It's a love-hate relationship. People love what technology can do for them, but they hate the actual processes of converting and initially implementing that technology. Here are two tactics from which to choose when instituting new initiatives—full integration and progressive integration.
Full integration is an all-at-once approach. Usually this involves communicating to staff that "this is now how we do it." If a company must put in the new banking system, inventory system, office automation tool or accounting system, the team instituting the program must address three key areas when offering a full-integration method of implementation. The three key areas are (1) training, (2) benchmarks, and (3) reports. The reason why full integration can be unsuccessful is because one or all of these three areas have not been properly employed. When technology is being introduced, fear within the ranks leads to resistance and/or disorganization. Here are some tips for covering all three areas:
1. Allot ample time for training and provide the best training method for the type of technology you've chosen.
2. Set up a benchmark system that corresponds to a schedule. For example, by x (date), we will have completed x, y and z (implementation steps).
3. Obtain necessary reports from the system, from the trainers (if applicable), and from the staff using the technology. Timely reports will alert you to any problems early on so that minor problems are addressed before they become major.

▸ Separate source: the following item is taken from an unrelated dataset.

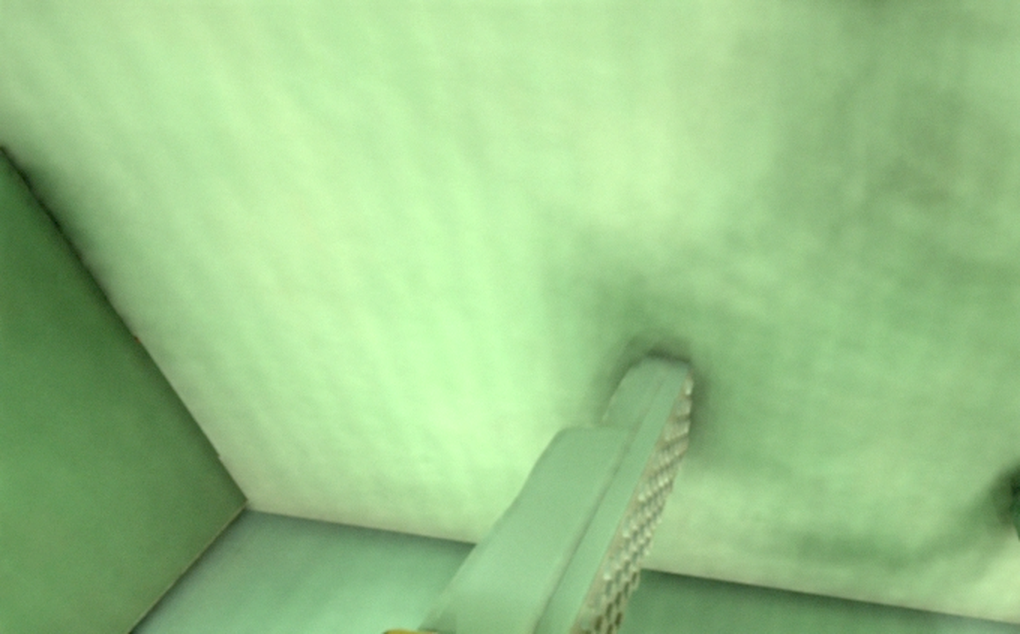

Progressive integration is a "some now, some later" approach. Recently, a sales manager wanted his 5-person staff to use Goldmine Software more often so that he could obtain stats and use the stats to better manage the force. He initially wanted to use full integration with his staff, and he planned to have a trainer come in for a day to educate the salespeople. However, his sales staff wanted to sell, not to learn a new software program. The resolution was progressive integration.

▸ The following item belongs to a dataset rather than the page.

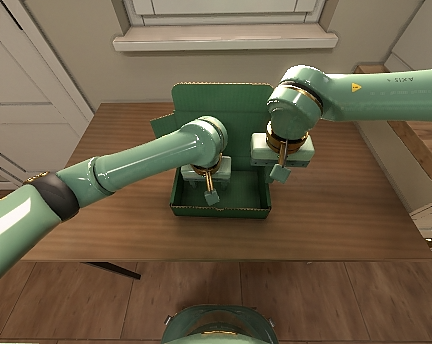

In Stage 1, the manager will only require that the staff keep the database current with name, contact and sorting/filtering information. This will take a minute or two per contact. The staff will not initially use the entire program, but will enter phone-call notes from incoming and outgoing calls into the system. They will also note, using a drop-down menu, whether a call was successful or not. In this case, the sales manager will get his first stages of information—number of calls, numbers of contacts, etc., which will be enough to start assisting his staff.
Stage two will involve the institution of other basic functions, starting with the most successful and most eager-to-learn staff members. By using the progressive integration approach, the manager has limited training costs and transmitted to his staff what's expected without rocking the boat. As new members join the team, the same approach will be taken so that the new hire will be productive immediately. Existing staff will retain the ability to use the system properly, and the manager will receive more accurate, qualitative information about his team's performance. Ultimately the corporate culture will change and the process of using the technology will be commonplace.